Uwagi w sprawie kanonu. Brunona Schulza szkicownik młodzieńczy i freski w willi Landaua
Journal Title: Schulz/Forum - Year 2013, Vol 2, Issue 2
Abstract
Most likely, Schulz’s sketchbook comes from 1907-1908, when he was fifteen or sixteen- years old. Scholars claim that the drawings in the sketchbook are of no high artistic value. Certainly, in the context of Schulz’s canonical works, they are only attempts and anticipations of the future. Still, these early sketches deserve some more attention not only as part of a Great Artist’s heritage. Schulz’s sketchbook is not just a collection of drafts but, on the contrary, a set of final versions – final in the first phase of the artist’s formative evolution. On the other hand, the frescoes painted by Schulz in Landau’s villa are, to our present knowledge, his last work done under unusual circumstances – under pressure.
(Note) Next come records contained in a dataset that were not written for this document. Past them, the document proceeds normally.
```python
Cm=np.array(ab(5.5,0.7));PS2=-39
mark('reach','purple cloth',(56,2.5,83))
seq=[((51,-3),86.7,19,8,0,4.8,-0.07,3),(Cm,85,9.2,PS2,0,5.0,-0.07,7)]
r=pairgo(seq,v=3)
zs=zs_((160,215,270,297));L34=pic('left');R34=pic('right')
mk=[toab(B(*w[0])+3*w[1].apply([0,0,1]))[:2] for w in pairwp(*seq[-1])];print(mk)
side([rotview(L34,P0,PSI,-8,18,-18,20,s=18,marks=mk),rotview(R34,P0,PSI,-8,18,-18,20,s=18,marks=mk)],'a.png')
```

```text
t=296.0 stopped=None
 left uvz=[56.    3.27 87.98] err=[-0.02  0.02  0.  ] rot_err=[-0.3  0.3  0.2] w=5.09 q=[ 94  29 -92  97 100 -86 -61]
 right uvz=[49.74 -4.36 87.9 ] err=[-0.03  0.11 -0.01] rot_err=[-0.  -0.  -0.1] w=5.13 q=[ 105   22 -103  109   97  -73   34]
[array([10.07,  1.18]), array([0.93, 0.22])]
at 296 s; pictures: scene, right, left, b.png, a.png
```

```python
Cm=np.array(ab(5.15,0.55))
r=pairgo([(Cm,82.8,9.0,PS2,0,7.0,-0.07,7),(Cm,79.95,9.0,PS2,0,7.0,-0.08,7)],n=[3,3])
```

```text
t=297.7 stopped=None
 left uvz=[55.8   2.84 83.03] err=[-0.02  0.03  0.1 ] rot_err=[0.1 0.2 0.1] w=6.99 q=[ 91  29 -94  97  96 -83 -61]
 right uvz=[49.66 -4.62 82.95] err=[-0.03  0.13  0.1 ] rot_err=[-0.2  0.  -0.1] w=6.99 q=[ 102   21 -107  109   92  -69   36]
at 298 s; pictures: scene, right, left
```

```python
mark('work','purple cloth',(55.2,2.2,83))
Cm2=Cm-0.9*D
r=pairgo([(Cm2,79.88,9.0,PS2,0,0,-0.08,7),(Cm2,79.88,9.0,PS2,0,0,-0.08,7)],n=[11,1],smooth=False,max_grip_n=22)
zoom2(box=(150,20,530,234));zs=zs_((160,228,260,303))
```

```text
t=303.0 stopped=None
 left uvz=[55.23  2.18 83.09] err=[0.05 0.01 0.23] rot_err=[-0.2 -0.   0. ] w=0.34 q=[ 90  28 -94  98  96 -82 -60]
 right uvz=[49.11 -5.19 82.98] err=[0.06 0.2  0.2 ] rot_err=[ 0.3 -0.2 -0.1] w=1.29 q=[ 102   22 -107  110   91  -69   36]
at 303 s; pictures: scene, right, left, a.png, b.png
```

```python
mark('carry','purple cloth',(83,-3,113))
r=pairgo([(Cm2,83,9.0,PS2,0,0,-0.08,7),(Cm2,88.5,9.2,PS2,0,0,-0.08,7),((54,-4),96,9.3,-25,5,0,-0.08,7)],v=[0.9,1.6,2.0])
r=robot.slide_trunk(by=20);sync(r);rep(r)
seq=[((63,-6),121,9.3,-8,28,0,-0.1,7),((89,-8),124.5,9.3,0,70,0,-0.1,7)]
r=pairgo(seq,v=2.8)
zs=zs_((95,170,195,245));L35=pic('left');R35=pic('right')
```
We will never find out whether Schulz, doing his final job, had any artistic ambitions, but we can assume that it was not just a ransom he had to pay to live. At any rate, he followed his main principle of combining the real and the imaginary, in that case the motifs from fairy tales. It seems that juvenile daubing and illustrations to popular tales for children belong to a “reality of a lower rank,” but this is what brings them together, which liberates the frescoes from the space of death, tears down a thanatological curtain, and makes us perceive them, just like the drawings from the sketchbook, as artistic efforts – not first but last. One might say that both the fairy tale motifs and their rendering let Schulz reach beyond oppression and include the frescoes in the main course of his development. Thus, the frescoes in Landau’s villa are a gesture of oppressed freedom, but freedom nonetheless. A Great Artist wanted to save not only his life, but also, and perhaps above all, the integrity of his art.